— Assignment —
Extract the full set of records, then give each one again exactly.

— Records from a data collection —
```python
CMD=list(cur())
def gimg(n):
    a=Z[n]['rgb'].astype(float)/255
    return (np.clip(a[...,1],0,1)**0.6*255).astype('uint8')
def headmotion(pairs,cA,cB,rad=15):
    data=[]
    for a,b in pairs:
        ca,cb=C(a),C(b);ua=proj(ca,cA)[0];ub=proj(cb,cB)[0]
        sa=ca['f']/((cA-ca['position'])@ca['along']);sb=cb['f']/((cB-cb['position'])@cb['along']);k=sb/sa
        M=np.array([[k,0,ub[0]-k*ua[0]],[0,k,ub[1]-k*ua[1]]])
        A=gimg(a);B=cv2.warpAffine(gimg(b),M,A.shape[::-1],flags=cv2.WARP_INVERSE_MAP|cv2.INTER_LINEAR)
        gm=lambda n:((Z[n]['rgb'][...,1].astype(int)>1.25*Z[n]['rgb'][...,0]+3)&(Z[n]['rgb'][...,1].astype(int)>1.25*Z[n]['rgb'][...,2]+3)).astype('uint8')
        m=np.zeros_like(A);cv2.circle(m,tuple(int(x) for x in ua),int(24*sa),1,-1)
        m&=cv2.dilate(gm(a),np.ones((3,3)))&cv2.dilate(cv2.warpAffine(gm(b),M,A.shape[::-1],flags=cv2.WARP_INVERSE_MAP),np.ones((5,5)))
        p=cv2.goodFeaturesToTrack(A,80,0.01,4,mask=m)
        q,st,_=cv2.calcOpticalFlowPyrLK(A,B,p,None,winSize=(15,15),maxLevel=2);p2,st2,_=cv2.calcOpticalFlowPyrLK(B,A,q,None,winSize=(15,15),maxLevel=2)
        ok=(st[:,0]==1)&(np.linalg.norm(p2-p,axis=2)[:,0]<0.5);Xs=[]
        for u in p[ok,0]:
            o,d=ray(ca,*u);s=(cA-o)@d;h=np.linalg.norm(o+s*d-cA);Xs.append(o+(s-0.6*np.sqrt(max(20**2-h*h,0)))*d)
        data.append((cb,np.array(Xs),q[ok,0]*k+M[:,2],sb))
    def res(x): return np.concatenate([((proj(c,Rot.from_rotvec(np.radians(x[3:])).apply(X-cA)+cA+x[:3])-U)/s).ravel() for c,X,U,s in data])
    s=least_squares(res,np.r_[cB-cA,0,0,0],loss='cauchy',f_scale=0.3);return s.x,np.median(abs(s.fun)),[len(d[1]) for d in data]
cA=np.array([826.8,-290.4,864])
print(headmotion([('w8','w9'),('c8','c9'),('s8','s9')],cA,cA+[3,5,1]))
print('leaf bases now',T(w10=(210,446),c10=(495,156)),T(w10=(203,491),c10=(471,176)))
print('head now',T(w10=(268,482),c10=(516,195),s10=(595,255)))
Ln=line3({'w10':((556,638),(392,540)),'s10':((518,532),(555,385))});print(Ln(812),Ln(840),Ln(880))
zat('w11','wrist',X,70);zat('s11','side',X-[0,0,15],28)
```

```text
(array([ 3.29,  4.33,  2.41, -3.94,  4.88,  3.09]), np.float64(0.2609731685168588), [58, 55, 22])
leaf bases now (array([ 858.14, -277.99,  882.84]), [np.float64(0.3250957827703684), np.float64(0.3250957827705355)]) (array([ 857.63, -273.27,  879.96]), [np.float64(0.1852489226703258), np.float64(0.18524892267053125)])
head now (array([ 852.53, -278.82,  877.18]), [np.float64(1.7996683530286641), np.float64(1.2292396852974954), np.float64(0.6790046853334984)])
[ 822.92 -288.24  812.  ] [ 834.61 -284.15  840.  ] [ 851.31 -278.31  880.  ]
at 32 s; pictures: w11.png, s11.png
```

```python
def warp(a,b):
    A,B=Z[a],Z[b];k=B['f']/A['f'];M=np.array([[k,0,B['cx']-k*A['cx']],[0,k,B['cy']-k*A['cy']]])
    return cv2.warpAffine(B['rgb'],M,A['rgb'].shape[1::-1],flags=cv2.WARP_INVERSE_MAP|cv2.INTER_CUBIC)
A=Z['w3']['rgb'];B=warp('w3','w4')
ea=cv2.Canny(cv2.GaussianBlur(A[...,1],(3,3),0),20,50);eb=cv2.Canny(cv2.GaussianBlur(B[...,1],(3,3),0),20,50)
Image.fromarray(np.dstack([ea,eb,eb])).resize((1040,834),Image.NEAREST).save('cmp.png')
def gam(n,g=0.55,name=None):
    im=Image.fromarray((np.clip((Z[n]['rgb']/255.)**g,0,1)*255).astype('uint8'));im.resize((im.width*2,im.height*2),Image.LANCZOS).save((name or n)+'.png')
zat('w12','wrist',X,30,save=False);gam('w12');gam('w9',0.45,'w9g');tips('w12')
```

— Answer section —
```python
CMD=list(cur())
def gimg(n):
    a=Z[n]['rgb'].astype(float)/255
    return (np.clip(a[...,1],0,1)**0.6*255).astype('uint8')
def headmotion(pairs,cA,cB,rad=15):
    data=[]
    for a,b in pairs:
        ca,cb=C(a),C(b);ua=proj(ca,cA)[0];ub=proj(cb,cB)[0]
        sa=ca['f']/((cA-ca['position'])@ca['along']);sb=cb['f']/((cB-cb['position'])@cb['along']);k=sb/sa
        M=np.array([[k,0,ub[0]-k*ua[0]],[0,k,ub[1]-k*ua[1]]])
        A=gimg(a);B=cv2.warpAffine(gimg(b),M,A.shape[::-1],flags=cv2.WARP_INVERSE_MAP|cv2.INTER_LINEAR)
        gm=lambda n:((Z[n]['rgb'][...,1].astype(int)>1.25*Z[n]['rgb'][...,0]+3)&(Z[n]['rgb'][...,1].astype(int)>1.25*Z[n]['rgb'][...,2]+3)).astype('uint8')
        m=np.zeros_like(A);cv2.circle(m,tuple(int(x) for x in ua),int(24*sa),1,-1)
        m&=cv2.dilate(gm(a),np.ones((3,3)))&cv2.dilate(cv2.warpAffine(gm(b),M,A.shape[::-1],flags=cv2.WARP_INVERSE_MAP),np.ones((5,5)))
        p=cv2.goodFeaturesToTrack(A,80,0.01,4,mask=m)
        q,st,_=cv2.calcOpticalFlowPyrLK(A,B,p,None,winSize=(15,15),maxLevel=2);p2,st2,_=cv2.calcOpticalFlowPyrLK(B,A,q,None,winSize=(15,15),maxLevel=2)
        ok=(st[:,0]==1)&(np.linalg.norm(p2-p,axis=2)[:,0]<0.5);Xs=[]
        for u in p[ok,0]:
            o,d=ray(ca,*u);s=(cA-o)@d;h=np.linalg.norm(o+s*d-cA);Xs.append(o+(s-0.6*np.sqrt(max(20**2-h*h,0)))*d)
        data.append((cb,np.array(Xs),q[ok,0]*k+M[:,2],sb))
    def res(x): return np.concatenate([((proj(c,Rot.from_rotvec(np.radians(x[3:])).apply(X-cA)+cA+x[:3])-U)/s).ravel() for c,X,U,s in data])
    s=least_squares(res,np.r_[cB-cA,0,0,0],loss='cauchy',f_scale=0.3);return s.x,np.median(abs(s.fun)),[len(d[1]) for d in data]
cA=np.array([826.8,-290.4,864])
print(headmotion([('w8','w9'),('c8','c9'),('s8','s9')],cA,cA+[3,5,1]))
print('leaf bases now',T(w10=(210,446),c10=(495,156)),T(w10=(203,491),c10=(471,176)))
print('head now',T(w10=(268,482),c10=(516,195),s10=(595,255)))
Ln=line3({'w10':((556,638),(392,540)),'s10':((518,532),(555,385))});print(Ln(812),Ln(840),Ln(880))
zat('w11','wrist',X,70);zat('s11','side',X-[0,0,15],28)
```

```text
(array([ 3.29,  4.33,  2.41, -3.94,  4.88,  3.09]), np.float64(0.2609731685168588), [58, 55, 22])
leaf bases now (array([ 858.14, -277.99,  882.84]), [np.float64(0.3250957827703684), np.float64(0.3250957827705355)]) (array([ 857.63, -273.27,  879.96]), [np.float64(0.1852489226703258), np.float64(0.18524892267053125)])
head now (array([ 852.53, -278.82,  877.18]), [np.float64(1.7996683530286641), np.float64(1.2292396852974954), np.float64(0.6790046853334984)])
[ 822.92 -288.24  812.  ] [ 834.61 -284.15  840.  ] [ 851.31 -278.31  880.  ]
at 32 s; pictures: w11.png, s11.png
```

```python
def warp(a,b):
    A,B=Z[a],Z[b];k=B['f']/A['f'];M=np.array([[k,0,B['cx']-k*A['cx']],[0,k,B['cy']-k*A['cy']]])
    return cv2.warpAffine(B['rgb'],M,A['rgb'].shape[1::-1],flags=cv2.WARP_INVERSE_MAP|cv2.INTER_CUBIC)
A=Z['w3']['rgb'];B=warp('w3','w4')
ea=cv2.Canny(cv2.GaussianBlur(A[...,1],(3,3),0),20,50);eb=cv2.Canny(cv2.GaussianBlur(B[...,1],(3,3),0),20,50)
Image.fromarray(np.dstack([ea,eb,eb])).resize((1040,834),Image.NEAREST).save('cmp.png')
def gam(n,g=0.55,name=None):
    im=Image.fromarray((np.clip((Z[n]['rgb']/255.)**g,0,1)*255).astype('uint8'));im.resize((im.width*2,im.height*2),Image.LANCZOS).save((name or n)+'.png')
zat('w12','wrist',X,30,save=False);gam('w12');gam('w9',0.45,'w9g');tips('w12')
```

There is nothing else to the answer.